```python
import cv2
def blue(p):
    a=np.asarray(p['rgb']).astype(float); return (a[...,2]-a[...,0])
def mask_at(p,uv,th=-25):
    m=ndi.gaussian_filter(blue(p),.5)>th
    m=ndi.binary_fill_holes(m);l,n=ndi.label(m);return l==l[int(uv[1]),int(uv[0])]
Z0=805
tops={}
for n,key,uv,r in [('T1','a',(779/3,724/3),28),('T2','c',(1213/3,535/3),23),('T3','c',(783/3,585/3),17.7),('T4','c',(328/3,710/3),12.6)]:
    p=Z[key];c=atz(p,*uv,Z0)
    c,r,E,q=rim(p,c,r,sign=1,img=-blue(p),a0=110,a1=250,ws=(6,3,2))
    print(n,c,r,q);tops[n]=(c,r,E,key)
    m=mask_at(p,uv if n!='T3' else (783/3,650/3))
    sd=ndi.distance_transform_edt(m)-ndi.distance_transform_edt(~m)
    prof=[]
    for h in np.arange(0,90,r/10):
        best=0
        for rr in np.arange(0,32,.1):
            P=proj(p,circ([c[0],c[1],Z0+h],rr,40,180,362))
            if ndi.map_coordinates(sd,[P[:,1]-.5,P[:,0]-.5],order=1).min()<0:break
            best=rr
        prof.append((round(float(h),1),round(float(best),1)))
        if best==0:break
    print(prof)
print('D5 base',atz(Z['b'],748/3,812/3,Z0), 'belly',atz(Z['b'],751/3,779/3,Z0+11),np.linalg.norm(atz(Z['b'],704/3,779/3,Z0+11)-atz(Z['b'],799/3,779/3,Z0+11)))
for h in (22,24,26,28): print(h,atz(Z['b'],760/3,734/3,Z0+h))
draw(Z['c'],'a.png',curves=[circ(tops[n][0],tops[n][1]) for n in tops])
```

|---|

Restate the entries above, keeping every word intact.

```python
import cv2
def blue(p):
    a=np.asarray(p['rgb']).astype(float); return (a[...,2]-a[...,0])
def mask_at(p,uv,th=-25):
    m=ndi.gaussian_filter(blue(p),.5)>th
    m=ndi.binary_fill_holes(m);l,n=ndi.label(m);return l==l[int(uv[1]),int(uv[0])]
Z0=805
tops={}
for n,key,uv,r in [('T1','a',(779/3,724/3),28),('T2','c',(1213/3,535/3),23),('T3','c',(783/3,585/3),17.7),('T4','c',(328/3,710/3),12.6)]:
    p=Z[key];c=atz(p,*uv,Z0)
    c,r,E,q=rim(p,c,r,sign=1,img=-blue(p),a0=110,a1=250,ws=(6,3,2))
    print(n,c,r,q);tops[n]=(c,r,E,key)
    m=mask_at(p,uv if n!='T3' else (783/3,650/3))
    sd=ndi.distance_transform_edt(m)-ndi.distance_transform_edt(~m)
    prof=[]
    for h in np.arange(0,90,r/10):
        best=0
        for rr in np.arange(0,32,.1):
            P=proj(p,circ([c[0],c[1],Z0+h],rr,40,180,362))
            if ndi.map_coordinates(sd,[P[:,1]-.5,P[:,0]-.5],order=1).min()<0:break
            best=rr
        prof.append((round(float(h),1),round(float(best),1)))
        if best==0:break
    print(prof)
print('D5 base',atz(Z['b'],748/3,812/3,Z0), 'belly',atz(Z['b'],751/3,779/3,Z0+11),np.linalg.norm(atz(Z['b'],704/3,779/3,Z0+11)-atz(Z['b'],799/3,779/3,Z0+11)))
for h in (22,24,26,28): print(h,atz(Z['b'],760/3,734/3,Z0+h))
draw(Z['c'],'a.png',curves=[circ(tops[n][0],tops[n][1]) for n in tops])
```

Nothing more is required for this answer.